Morgenschweis initially worked as a priest at the Straubing prison. From October 1932 to August 1957 Morgenschweis was a chaplain in the Landsberg prison. At the time of National Socialism he looked after opponents of the Nazi regime imprisoned there . After the end of the Second World War , the prison was used as War Criminals Prison No. 1 , in which the convicts from the Nuremberg and Dachau trials served their prison sentences or were executed. At first Morgenschweis worked there as a pastor, after the end of the war as a senior pastor. Morgenschweis not only advocated pastoral care for the imprisoned war criminals , but also demanded their pardon and release.

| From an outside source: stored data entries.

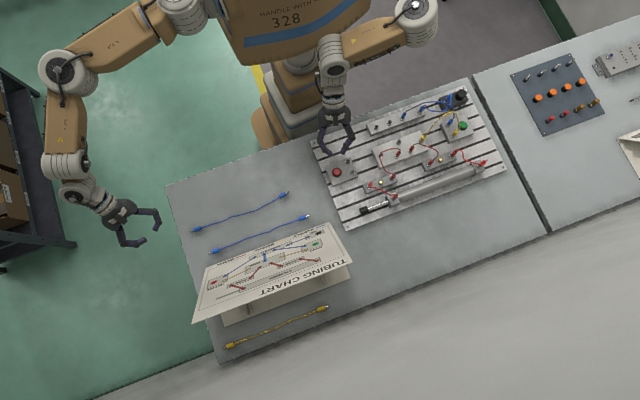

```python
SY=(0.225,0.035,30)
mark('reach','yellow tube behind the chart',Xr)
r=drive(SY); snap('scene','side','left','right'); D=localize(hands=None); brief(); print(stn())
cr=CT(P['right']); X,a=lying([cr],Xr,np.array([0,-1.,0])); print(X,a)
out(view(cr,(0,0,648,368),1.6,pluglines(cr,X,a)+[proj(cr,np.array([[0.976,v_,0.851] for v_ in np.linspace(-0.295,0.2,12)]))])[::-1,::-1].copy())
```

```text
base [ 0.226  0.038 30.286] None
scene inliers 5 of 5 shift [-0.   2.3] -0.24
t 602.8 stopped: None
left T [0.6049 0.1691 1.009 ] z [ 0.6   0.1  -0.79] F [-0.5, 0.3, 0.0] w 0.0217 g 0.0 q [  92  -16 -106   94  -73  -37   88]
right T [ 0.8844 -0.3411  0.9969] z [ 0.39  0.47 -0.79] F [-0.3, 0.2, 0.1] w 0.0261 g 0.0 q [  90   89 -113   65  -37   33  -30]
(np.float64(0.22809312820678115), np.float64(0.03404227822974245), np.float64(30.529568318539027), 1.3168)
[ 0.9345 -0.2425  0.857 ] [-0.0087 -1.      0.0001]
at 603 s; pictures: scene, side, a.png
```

The last seven Nazi criminals sentenced to death , including Oswald Pohl and Otto Ohlendorf , were hanged in Landsberg in the morning hours of June 7, 1951 . Pohl had previously professed Catholic Christianity on February 12, 1950. Pohl then wrote a book entitled Credo. My Path to God , which was revealed through morning sweat. Morgenschweis called himself "Seelenführer" Pohls and wrote:

"Pohl is an officer from head to toe [...], a man of high intellectual and heart training, upright, straight and true."

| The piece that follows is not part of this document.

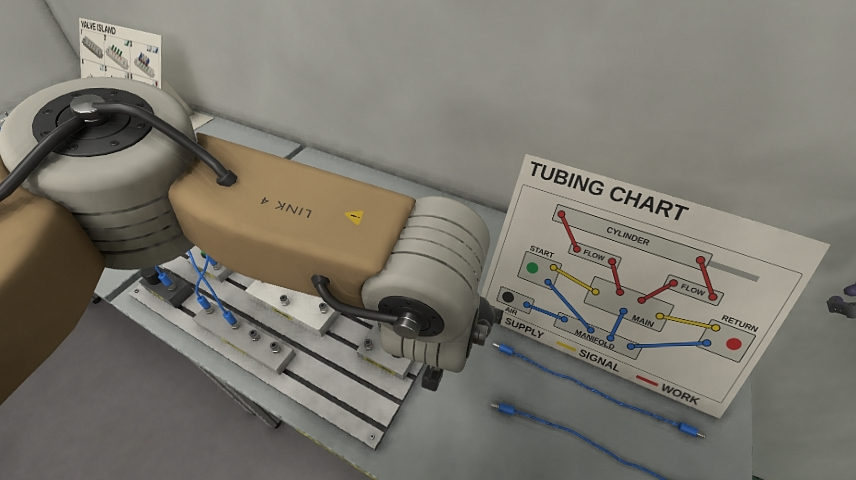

After his retirement, Morgenschweis worked as a pastor at the Heilig-Geist-Spital. Morgenschweis gave a speech on November 25, 1966 in Munich in front of the right-wing extremist Deutsche Kulturwerk Europäische Geist about his time in the Landsberg war crimes prison, which was subsequently published in Der Freiwillige , a magazine by former members of the Waffen SS . During this lecture, Morgenschweis stated that he had smuggled exonerating material for the convicts of the Malmedy trial from the Landsberg war crimes prison and handed it over to Bishop Johannes Neuhäusler for further use. Morgenschweis died in October 1968 in Buchloe Hospital.

Honors

In 1950, Morgenschweis was appointed a clergyman by the bishop . In 1952 he was awarded the Bavarian Medal of Merit. Morgenschweis received the Federal Cross of Merit on ribbon on November 7, 1952 for his “services as a pastor” . In addition, Morgenschweis received the German Red Cross Decoration of Honor in 1958 . Through Pope John XXIII. Morgenschweis was awarded the " Papal Honorary Title " Monsignor in March 1959 . On February 10, 1960, Morgenschweis was awarded the City of Landsberg's Golden Ring of Honor.

literature

Individual evidence

  1. a b c d Anton Posset: The priest and the SS general . In: “Landsberg in the 20th Century”, issue 1/1993, Bürgerervereinigung Landsberg, pp. 20–24.
  2. You may be guilty . In: "Der Spiegel", No. 9/1951 of February 28, 1951.
  3. a b c Ernst Klee: Das Personenlexikon zum Third Reich , Frankfurt am Main 2007, p. 416.
  4. ^ Helmut Steuerwald: The churches under the spell of National Socialism ( Memento from March 7, 2008 in the Internet Archive )
  5. Norbert Frei: Politics of the Past . Beck, Munich 1996, p. 231.
  6. Karl Morgenschweis Quoted in: Ernst Klee: Das Personenlexikon zum Third Reich , Frankfurt am Main 2007, p. 416.
  7. ^ The Confession of Monsignor Morgenschweis ( Memento of September 26, 2005 in the Internet Archive ) , 9 parts. In: "Der Freiwillige", No. 18/19 (1972/73), Issues 11–7, ZDB -ID 300296-2 .
  8. ^ Ernst Klee: Forgiveness without regret , in Die Zeit , issue 9 of February 21, 1992
  9. ^ A b Anton Posset: "Key witness" morning sweat . In: “Landsberg in the 20th Century”, issue 1/1993, pp. 25–30.